If X is an n by n matrix, it will be interpreted as a distance/similarity matrix. In such case, MST requires it to be symmetric (an undirected graph). K-NN graph does not require it to be symmetric, with the nearest neighbors of point i computed based on the i-th row, and ties broken at random. The diagonal terms (self-distances) will be ignored. If X is an n by dx data matrix, Euclidean distance will be used for computing the K-NN graph (ties broken at random) and the MST.

Value

If Permutation == TRUE, permutation test is performed and the algorithm returns a p-value for testing H0: the M distributions are equal against H1: not all the distributions are equal.

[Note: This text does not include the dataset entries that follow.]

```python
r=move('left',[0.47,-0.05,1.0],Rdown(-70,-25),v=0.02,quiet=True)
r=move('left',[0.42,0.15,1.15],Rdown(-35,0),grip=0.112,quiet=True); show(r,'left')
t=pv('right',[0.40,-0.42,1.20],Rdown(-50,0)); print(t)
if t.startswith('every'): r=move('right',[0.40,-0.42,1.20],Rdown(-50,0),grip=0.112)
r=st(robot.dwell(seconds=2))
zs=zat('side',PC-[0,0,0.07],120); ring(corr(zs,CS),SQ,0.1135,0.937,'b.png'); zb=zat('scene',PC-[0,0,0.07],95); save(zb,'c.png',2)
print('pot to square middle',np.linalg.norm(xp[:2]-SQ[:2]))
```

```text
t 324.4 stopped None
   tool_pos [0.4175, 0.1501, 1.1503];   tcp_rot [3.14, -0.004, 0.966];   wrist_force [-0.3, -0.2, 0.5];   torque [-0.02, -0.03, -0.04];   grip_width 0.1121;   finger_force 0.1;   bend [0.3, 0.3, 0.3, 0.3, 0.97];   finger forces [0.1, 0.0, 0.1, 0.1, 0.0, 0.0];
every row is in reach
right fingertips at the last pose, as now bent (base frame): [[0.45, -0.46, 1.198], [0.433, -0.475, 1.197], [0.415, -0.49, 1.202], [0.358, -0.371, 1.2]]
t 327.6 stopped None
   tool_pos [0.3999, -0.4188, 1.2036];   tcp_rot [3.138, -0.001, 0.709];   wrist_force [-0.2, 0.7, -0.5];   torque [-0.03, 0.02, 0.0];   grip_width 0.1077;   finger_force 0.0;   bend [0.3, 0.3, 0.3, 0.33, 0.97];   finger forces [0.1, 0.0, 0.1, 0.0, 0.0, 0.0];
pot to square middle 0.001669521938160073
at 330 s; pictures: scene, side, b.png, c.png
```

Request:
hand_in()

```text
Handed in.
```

If Permutation == FALSE, asymptotic test is performed and a 1 by 2 matrix: (z value, p-value) is returned.

See Also

KMD

Examples

d = 2
set.seed(1)
X1 = matrix(rnorm(100*d), nrow = 100, ncol = d)
X2 = matrix(rnorm(100*d,sd=sqrt(1.5)), nrow = 100, ncol = d)
X3 = matrix(rnorm(100*d,sd=sqrt(2)), nrow = 100, ncol = d)
X = rbind(X1,X2,X3)
Y = c(rep(1,100),rep(2,100),rep(3,100))
print(KMD_test(X, Y, M = 3, Knn = 1, Kernel = "discrete"))
# A small p-value since the three distributions are not the same.
print(KMD_test(X, Y, M = 3, Knn = 1, Kernel = "discrete", Permutation = FALSE))
# p-value of the asymptotic test is similar to that of the permutation test
print(KMD_test(X, Y, M = 3, Knn = 1, Kernel = diag(c(10,1,1))))
# p-value is improved by using a different kernel
print(KMD_test(X, Y, M = 3, Knn = 30, Kernel = "discrete"))
# The suggested choice Knn = 0.1n yields a very small p-value.
print(KMD_test(X, Y, M = 3, Knn = "MST", Kernel = "discrete"))
# One can also use the MST.
print(KMD_test(X, Y, M = 3, Knn = 2, Kernel = "discrete"))
# MST has similar performance as 2-NN, which is between 1-NN and 30-NN

# Check null distribution of the z values
ni = 100
n = 3*ni
d = 2
Null_KMD = function(id){
  set.seed(id)
  X = matrix(rnorm(n*d), nrow = n, ncol = d)
  Y = c(rep(1,ni),rep(2,ni),rep(3,ni))
  return(KMD_test(X, Y, M = 3, Knn = "MST", Kernel = "discrete", Permutation = FALSE)[1,1])
}
hist(sapply(1:500, Null_KMD), breaks = c(-Inf,seq(-5,5,length=50),Inf), freq = FALSE,
  xlim = c(-4,4), ylim = c(0,0.5), main = expression(paste(n[i]," = 100")),
  xlab = expression(paste("normalized ",hat(eta))))
lines(seq(-5,5,length=1000),dnorm(seq(-5,5,length=1000)),col="red")
# The histogram of the normalized KMD is close to that of a standard normal distribution.